At this point, we had Grass Paddock but with at least an 8 Degree slope, which we found ourselves once more, galloping down with Him in hot pursuit, off the edge of a Housing Construction cut out with a 2 Metre drop off, to save our lives,  all still on the Horses and still no Buck. Thanks, God, for that was our greatest fear. Safe again.

Out he gets again, “Dead F————-s…….Dead F————s”, back into the Car and we hear Him screaming back through the Streets, out onto Golden Grove Road, Para Valley Road again and over the Kerb, this time uphill, attempting to get to us on the Building Sites. He failed. Too rugged but we were already leaping up other sites on the high side. The Suburb of Greenwith.

“Dead F——-s………and off again, down Para Valley, right onto Golden Grove and You know the rest. This had gone on for 40 Minutes. We had rung the Police but they couldn’t find us. 2639

We debated what to do, Hat still back where it fell and never recovered 1f60a  but we came up with a Plan to wait for Him to be over in the Suburb behind us and we would shoot across the Road, out and attempt to get an Old Rusty Gate open, into an adjoining Mining Company 100 acres.
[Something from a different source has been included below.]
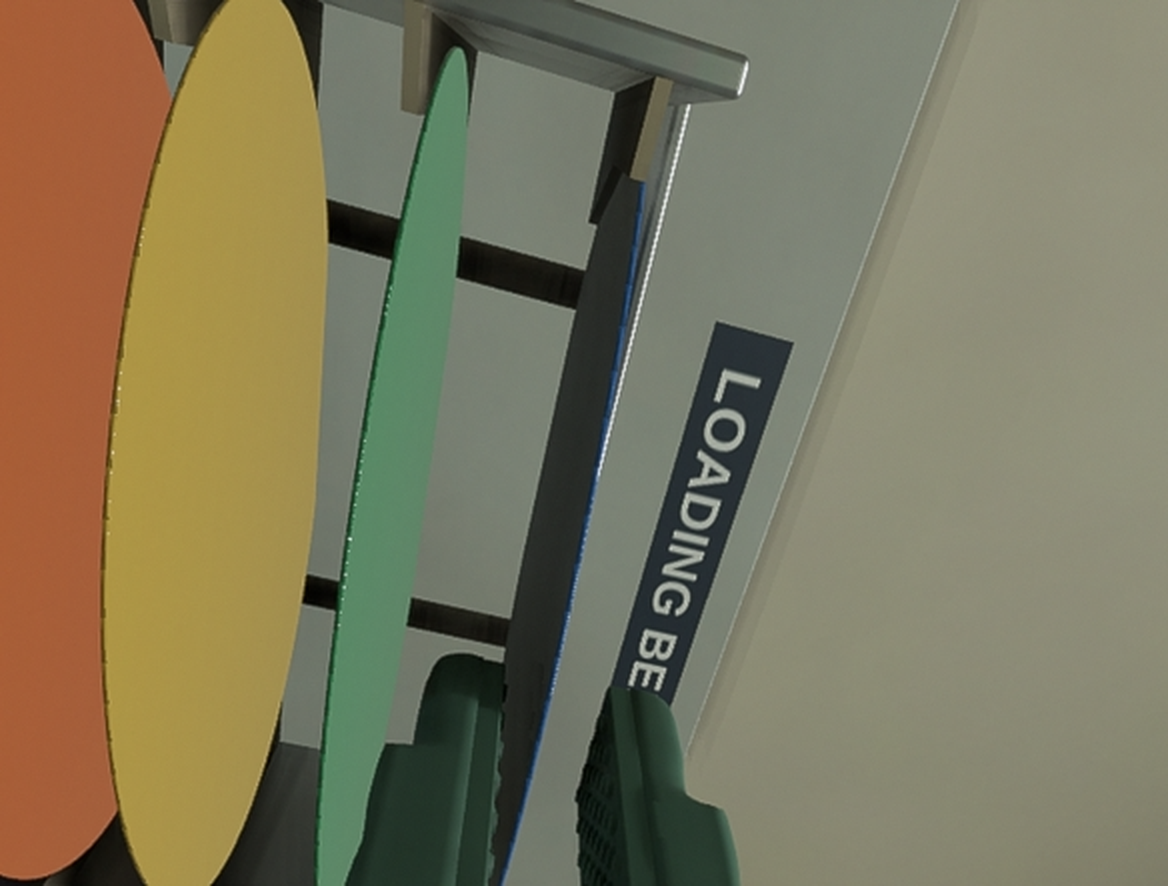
You can imagine the Adrenalin!!!!!!!!!!!! You can also imagine the relief when the Gate Opened and we could hear Him roaring back along Golden Grove Road again, towards our direction.

Through the Gate, mounted up and we all raced off together, like 3 Thoroughbreds doing Track work. Hell those Horses grew up that Day. They were so possessed with watching the Dude, that they forgot all about their own issues and all proudly looked after us to keep us safe.
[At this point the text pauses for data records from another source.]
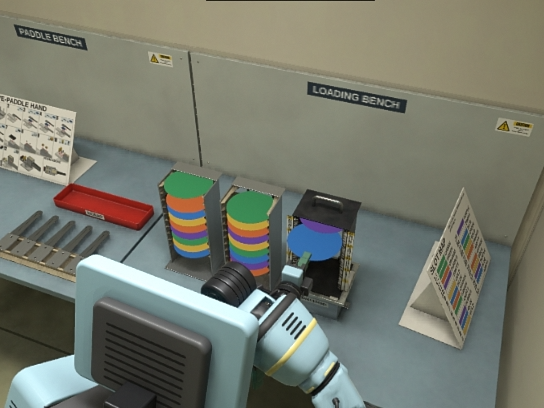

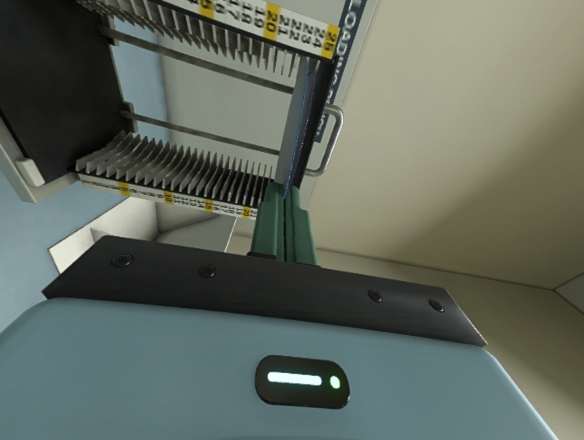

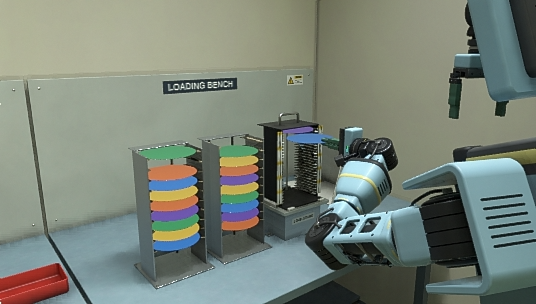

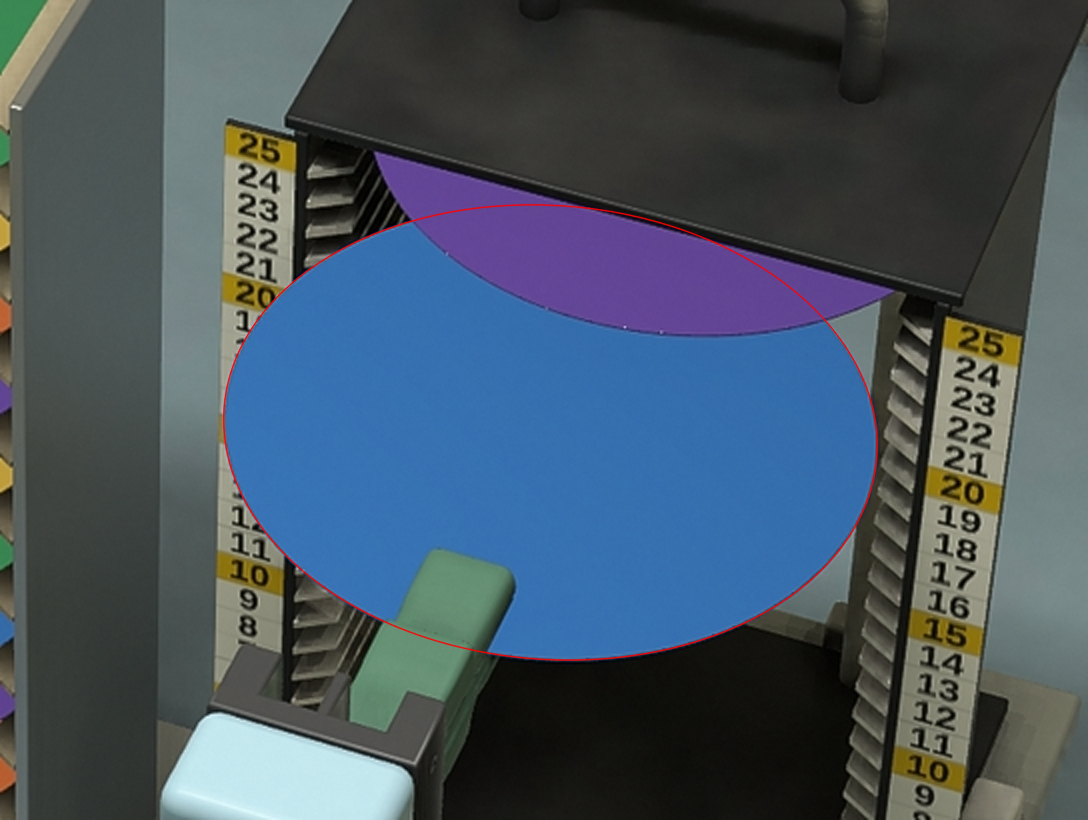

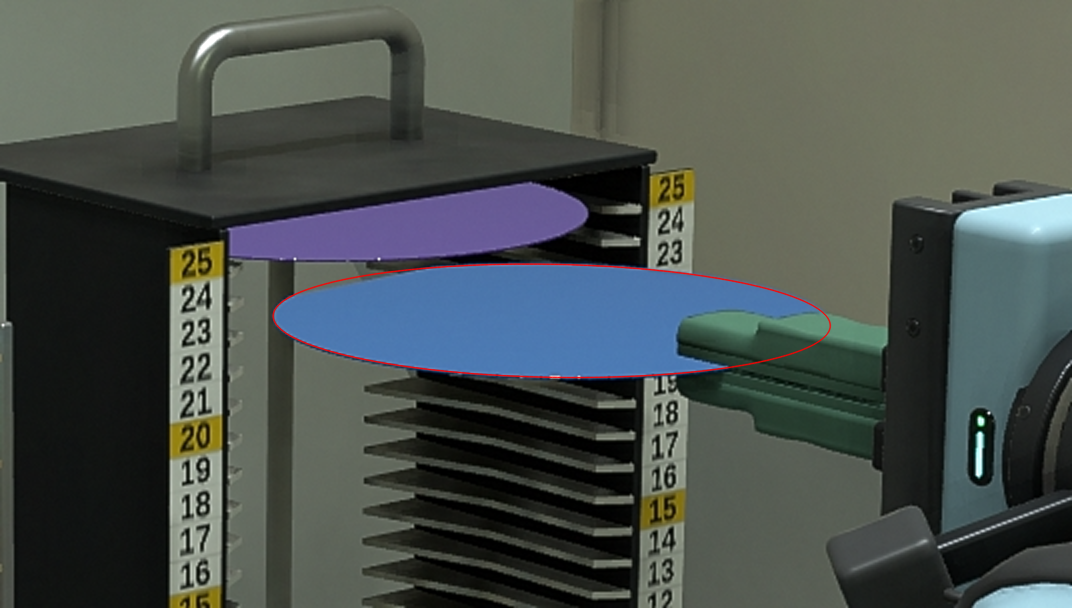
We dropped over their Neck ( forgetting their profiles) and chatted 1000 metres up the long Hill. “What about Your new Akubra Nathan?????”  ……..”F—-the Akubra” and out of sight we went.

I wonder where he thought we had gone. Disappeared and out of sight. We certainly didn’t want Him to see which direction we had gone in for he would have sussed out maybe which Equestrian Centre we were from.
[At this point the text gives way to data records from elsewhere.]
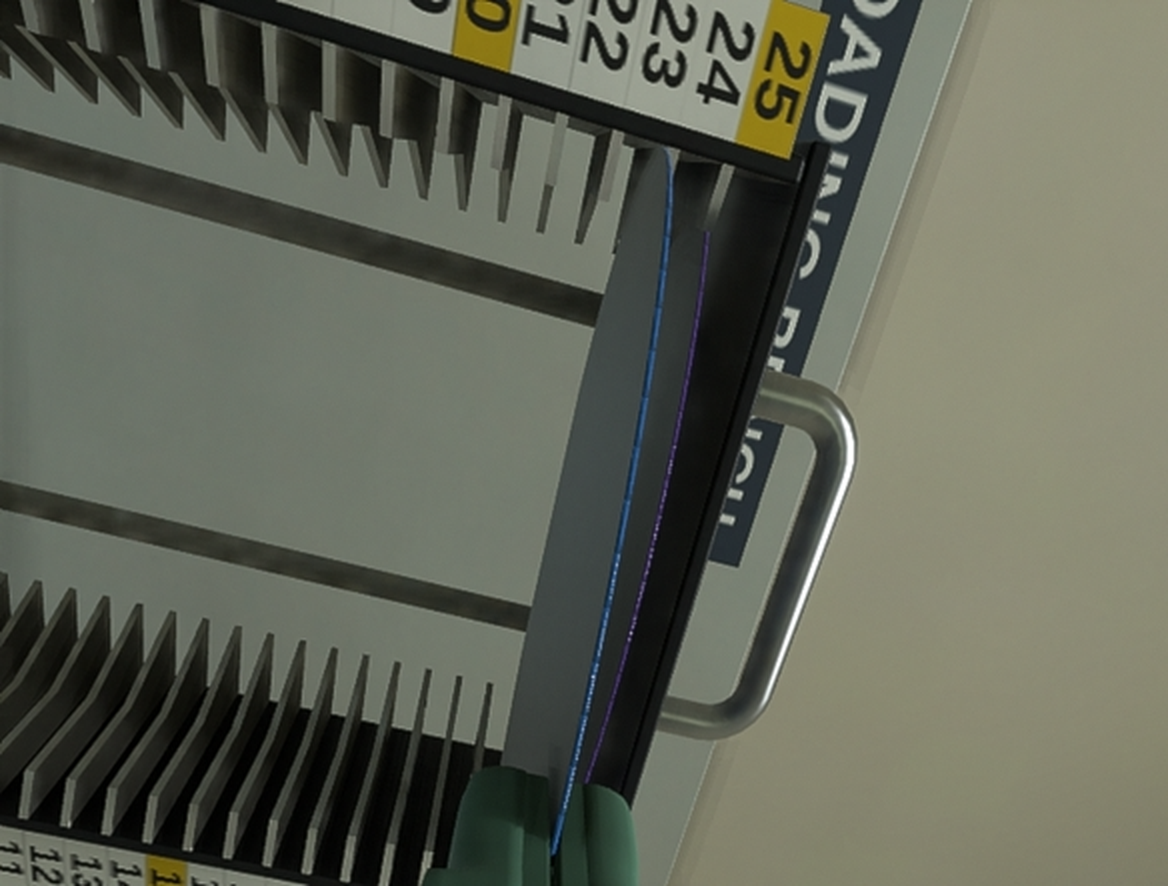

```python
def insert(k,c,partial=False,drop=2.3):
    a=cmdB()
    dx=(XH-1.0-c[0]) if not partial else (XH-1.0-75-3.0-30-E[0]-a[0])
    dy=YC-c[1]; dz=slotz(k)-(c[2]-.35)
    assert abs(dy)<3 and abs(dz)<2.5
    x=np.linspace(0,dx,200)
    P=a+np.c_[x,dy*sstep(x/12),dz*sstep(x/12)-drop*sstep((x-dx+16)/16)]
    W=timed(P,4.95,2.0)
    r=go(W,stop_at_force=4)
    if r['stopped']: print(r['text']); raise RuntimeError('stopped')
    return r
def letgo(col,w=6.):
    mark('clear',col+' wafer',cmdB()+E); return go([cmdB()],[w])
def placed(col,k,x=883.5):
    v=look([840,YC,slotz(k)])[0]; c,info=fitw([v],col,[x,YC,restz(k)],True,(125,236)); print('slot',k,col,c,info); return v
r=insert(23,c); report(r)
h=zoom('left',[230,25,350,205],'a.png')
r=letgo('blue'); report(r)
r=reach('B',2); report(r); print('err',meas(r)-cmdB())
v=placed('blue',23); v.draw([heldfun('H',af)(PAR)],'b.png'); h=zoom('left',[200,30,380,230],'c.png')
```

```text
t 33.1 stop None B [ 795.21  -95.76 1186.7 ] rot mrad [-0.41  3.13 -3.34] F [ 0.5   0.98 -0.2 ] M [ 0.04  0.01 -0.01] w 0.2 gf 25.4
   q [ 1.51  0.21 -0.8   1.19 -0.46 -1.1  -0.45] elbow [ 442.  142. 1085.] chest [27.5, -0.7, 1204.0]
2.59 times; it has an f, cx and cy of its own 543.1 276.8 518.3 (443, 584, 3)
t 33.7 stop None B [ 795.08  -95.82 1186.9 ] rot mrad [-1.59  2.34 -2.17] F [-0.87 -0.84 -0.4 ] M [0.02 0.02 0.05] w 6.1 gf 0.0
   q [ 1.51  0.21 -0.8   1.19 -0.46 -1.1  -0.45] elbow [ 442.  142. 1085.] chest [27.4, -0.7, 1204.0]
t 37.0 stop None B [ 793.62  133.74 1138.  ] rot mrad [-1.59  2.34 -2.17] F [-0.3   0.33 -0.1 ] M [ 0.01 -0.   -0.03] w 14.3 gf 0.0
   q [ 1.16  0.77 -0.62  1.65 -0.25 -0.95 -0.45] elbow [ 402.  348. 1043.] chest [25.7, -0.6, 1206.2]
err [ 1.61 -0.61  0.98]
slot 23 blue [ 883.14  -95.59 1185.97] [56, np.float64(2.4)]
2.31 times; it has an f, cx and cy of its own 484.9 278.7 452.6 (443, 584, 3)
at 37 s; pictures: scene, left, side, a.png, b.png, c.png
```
A few Days Later, my Apprentice went to the Shell Service Station at Golden Grove and who should pull into the Pumps?……yes, “The Man with the Iron Bar”, complete with Crutches and a Broken Leg. How did he get that. I wonder? I do hope it was from an Iron Bar!!!!!!!

The Horses all turned out great, the Race Horse went back to duty, the Breaker went back to his Owner and the Warmblood went on to compete at Dressage again, despite bolting with Hickinbottom………..but……….a couple of Years later, my Wife put Him up for Sale……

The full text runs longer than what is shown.